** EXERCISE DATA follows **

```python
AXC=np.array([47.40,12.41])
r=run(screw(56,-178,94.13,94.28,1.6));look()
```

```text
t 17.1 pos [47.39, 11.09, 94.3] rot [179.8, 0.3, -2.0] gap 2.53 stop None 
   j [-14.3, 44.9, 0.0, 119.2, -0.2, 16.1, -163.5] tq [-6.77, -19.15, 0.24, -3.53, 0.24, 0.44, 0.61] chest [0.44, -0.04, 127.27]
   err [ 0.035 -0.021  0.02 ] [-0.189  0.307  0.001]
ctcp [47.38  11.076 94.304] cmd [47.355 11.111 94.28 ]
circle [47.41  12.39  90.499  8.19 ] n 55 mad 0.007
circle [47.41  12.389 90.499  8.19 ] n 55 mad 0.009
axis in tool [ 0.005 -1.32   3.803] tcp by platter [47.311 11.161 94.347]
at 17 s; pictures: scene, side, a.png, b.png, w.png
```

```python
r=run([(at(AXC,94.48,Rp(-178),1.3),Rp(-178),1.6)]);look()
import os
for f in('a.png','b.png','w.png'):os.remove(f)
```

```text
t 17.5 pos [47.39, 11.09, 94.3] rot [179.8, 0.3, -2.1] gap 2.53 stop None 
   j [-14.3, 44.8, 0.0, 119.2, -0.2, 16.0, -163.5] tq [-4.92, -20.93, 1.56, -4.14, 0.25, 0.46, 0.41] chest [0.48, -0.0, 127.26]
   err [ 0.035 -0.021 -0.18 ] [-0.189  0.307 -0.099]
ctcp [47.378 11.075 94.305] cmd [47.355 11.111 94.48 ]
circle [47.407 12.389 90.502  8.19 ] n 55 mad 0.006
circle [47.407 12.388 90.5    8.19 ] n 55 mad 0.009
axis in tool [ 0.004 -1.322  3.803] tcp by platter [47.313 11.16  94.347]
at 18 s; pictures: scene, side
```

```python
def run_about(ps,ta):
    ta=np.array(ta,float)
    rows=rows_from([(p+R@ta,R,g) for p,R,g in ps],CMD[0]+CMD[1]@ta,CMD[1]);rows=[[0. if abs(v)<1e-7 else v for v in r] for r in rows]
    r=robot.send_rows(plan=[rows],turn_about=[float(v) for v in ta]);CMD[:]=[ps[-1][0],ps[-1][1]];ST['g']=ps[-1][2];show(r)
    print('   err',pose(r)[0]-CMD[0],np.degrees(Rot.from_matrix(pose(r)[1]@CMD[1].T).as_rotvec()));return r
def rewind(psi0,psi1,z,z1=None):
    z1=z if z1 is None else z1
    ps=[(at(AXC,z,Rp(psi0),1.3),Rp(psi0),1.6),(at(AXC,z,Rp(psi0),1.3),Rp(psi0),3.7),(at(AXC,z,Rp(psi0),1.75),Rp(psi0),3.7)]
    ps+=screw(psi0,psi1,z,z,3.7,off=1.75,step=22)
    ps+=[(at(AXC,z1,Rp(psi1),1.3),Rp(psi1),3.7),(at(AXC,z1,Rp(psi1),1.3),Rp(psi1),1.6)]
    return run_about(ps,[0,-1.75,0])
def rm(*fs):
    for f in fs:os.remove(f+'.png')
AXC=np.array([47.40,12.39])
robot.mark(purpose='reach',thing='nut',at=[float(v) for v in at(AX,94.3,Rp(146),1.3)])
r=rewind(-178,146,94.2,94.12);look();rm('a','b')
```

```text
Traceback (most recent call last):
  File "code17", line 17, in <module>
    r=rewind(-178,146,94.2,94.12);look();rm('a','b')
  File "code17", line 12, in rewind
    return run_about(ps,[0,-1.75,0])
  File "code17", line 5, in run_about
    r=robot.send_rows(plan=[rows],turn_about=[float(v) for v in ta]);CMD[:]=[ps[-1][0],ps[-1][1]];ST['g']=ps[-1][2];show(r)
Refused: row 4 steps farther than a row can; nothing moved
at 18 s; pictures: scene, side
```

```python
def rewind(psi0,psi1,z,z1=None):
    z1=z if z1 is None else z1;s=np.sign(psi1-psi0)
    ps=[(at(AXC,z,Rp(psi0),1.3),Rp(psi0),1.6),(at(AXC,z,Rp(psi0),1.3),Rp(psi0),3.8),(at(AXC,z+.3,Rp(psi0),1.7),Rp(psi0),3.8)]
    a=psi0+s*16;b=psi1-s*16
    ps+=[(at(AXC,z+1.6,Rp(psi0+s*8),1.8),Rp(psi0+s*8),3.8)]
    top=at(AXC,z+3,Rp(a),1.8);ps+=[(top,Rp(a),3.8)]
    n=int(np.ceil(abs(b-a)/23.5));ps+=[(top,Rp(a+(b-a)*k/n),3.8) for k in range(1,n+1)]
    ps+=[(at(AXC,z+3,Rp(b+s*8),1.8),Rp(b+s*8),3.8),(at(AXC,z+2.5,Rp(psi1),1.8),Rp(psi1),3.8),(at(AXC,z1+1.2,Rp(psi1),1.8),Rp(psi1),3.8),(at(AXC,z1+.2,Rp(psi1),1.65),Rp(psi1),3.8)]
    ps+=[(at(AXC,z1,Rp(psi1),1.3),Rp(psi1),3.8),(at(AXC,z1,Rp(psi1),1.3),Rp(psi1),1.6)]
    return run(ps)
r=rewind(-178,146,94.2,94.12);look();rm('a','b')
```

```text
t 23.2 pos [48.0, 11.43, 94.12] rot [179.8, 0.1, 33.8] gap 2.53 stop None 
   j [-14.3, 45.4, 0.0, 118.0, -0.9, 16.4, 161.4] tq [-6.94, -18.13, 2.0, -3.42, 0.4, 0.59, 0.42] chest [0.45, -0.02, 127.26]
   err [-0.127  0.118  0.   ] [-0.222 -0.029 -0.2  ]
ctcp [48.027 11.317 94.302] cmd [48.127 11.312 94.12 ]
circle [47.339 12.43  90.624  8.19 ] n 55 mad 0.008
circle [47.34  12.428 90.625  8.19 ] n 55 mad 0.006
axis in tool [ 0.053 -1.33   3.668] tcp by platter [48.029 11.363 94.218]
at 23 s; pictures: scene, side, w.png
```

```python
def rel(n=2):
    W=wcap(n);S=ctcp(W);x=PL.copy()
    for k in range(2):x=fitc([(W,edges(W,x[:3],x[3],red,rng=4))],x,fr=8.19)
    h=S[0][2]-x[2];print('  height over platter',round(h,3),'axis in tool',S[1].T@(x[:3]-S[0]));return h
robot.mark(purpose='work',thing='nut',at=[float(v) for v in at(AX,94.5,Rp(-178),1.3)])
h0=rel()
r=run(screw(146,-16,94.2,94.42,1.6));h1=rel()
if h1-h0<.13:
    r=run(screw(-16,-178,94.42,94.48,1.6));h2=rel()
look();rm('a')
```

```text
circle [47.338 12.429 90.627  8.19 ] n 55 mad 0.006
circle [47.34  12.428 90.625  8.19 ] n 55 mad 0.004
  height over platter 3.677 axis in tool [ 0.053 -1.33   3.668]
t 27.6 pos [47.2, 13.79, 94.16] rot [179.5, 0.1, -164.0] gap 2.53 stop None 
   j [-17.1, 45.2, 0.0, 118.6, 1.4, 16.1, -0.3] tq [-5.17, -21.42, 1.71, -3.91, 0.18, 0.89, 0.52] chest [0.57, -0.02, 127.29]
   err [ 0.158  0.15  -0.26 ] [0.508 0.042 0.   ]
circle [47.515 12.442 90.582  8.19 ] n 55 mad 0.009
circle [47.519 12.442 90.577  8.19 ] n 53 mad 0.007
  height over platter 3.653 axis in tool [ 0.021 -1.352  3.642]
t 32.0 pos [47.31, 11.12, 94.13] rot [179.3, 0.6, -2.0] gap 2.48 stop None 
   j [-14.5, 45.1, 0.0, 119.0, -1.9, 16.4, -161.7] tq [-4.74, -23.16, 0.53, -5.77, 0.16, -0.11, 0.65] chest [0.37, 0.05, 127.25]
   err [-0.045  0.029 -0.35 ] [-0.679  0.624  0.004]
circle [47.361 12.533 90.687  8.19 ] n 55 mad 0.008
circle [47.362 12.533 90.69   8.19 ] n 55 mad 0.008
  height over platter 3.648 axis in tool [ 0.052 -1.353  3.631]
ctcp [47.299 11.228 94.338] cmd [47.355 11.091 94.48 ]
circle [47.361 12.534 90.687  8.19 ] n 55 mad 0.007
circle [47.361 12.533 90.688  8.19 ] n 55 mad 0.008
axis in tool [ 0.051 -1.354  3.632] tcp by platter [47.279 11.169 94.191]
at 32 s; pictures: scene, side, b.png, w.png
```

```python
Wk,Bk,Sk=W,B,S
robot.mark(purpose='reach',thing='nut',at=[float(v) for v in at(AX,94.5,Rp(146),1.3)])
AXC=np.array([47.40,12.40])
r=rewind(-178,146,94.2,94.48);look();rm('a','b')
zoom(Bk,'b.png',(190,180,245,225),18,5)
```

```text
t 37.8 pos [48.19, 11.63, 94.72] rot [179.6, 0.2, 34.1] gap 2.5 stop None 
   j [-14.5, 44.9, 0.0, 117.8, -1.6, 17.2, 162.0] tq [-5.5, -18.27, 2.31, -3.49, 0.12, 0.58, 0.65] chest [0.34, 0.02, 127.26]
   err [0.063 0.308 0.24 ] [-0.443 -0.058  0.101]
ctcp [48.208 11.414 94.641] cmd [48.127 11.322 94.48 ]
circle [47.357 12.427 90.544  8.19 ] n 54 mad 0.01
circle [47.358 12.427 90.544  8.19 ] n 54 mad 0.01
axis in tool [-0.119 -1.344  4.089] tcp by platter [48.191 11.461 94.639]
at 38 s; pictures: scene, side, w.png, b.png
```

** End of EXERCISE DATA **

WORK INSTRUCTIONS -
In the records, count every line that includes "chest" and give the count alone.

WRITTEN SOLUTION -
6